A tese do padre Julián era de que a conquista da América havia sido um capítulo fundamental na luta de Cristo contra o diabo. Antes da chegada dos espanhóis, o diabo havia instaurado uma terrível tirania entre os povos americanos, como estratégia para conquistar o poder em todo o mundo:

“Vio el diablo que no podría estar su reino con el de Dios, ni subsistir ya su monarquia con la que se levantaba y florecía de jesucristo en estas tres partes eel mundo. Qué hizo? Fue a entablarla y promoverla en país donde estuviera escondido y dominara a su salvo y ejercitara su tirania, sin que ni Papa, ni Obispos, ni sacerdotes de Jesucristo, ni prícipes católicos, ni cristiano alguno lo supiera ni pudiera rastrearlo. Se fue a la América a fundar su imperio, a levantar su monarquia remedando al reino de Jesuscristo (...).”


Na América, o diabo mandou erguer templos, ordenou sacerdotes, consagrou pontífices, instituiu sacramentos, exigiu sacrifícios, preescreveu “ritos y cereminias para misas, matrimônios, entierros, rogativas publicas, penitencias y por fin (...), con sacrílega imitación y ficciones diabólicas entabló su monarquia”.

A propagação e o estabelecimento do reio de Deus na América, prossegue Julián, exigiam a destruição do reino do diabo. Para isso, o “Omnipotente” valeu-se “de la piedad, armas y valor de los españoles”. Graças à conquista e as armas espanholas, que deus empregou para varrer o demônio da terra, os templos do diabo foram destruídos e os índios libertados da diabólica escravidão.


Nas vastas regiões da América, denominadas de Paraguai nas cartas jesuíticas, os padres não se depararam com a idolatria, mas os sinais inconfundíveis da presença do senhor das trevas foram encontrados em abundância.
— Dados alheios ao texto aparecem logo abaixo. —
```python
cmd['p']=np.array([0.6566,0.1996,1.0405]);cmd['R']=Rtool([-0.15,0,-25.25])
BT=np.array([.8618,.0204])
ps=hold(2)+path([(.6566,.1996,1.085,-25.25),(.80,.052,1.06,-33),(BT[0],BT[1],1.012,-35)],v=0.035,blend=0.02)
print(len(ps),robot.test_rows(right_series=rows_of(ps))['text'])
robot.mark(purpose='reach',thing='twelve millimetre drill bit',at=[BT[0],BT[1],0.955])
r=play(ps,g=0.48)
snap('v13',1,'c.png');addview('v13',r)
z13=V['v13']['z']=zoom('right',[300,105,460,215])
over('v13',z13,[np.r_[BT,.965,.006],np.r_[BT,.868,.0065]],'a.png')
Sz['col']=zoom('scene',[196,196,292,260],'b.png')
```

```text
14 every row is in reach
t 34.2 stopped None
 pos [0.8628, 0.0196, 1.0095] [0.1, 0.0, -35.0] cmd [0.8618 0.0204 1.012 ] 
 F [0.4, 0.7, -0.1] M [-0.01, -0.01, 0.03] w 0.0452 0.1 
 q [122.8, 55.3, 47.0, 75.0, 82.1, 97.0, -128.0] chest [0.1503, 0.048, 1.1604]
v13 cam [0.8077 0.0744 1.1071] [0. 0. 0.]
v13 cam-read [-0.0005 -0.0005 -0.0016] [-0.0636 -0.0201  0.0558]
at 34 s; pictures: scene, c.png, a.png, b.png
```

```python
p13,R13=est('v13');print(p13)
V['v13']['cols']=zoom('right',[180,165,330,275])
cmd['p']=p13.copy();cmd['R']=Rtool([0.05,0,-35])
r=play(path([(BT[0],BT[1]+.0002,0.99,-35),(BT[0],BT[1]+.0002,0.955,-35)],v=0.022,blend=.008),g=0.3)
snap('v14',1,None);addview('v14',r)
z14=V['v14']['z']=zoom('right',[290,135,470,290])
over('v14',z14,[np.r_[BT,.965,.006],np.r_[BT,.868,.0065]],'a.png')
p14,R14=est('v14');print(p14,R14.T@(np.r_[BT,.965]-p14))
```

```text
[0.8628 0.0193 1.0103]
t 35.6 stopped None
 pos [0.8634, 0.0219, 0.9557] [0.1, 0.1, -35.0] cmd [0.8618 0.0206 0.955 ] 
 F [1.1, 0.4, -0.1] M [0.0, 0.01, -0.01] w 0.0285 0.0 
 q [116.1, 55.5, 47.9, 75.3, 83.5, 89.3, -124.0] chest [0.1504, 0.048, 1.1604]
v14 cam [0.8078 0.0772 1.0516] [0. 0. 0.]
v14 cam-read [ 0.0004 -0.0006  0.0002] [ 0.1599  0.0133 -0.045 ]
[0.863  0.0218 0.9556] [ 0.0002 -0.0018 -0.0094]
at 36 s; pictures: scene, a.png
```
Segundo o padre Ruiz de Montoya, “en todas as partes procura el demonio remedar el culto divino con ficciones y embustes”, e ainda que a “nacion guarani há sido limpia de ídolos y adoraciones”, o demônio encontrou “embustes com qué entronizar á sus ministros, los magos y hechiceros para que Sean peste y ruína de las almas”. Reinava naquelas “selvas incultas” uma vassalagem diabólica. Era na figura dos pajés que o demônio se manifestava de maneira mais evidente entre os guarani. E se no Paraguai não foi necessário uma gigantesca empresa de extirpação das idolatrias, foi preciso energia proporcionalmente semelhante para desmontar a resistência dos pajés à evangelização. Descritas como “ministros do demônio”, estas personagens realizavam a ponte por onde a alma dos índios transmigrava para os domínios do diabo (André Thevet foi direto ao dizer que: “Esse povo assim afastado da verdade …mantém-se ainda tão fora da razão que adora o diabo, por meio de seus ministros, chamados pagés”).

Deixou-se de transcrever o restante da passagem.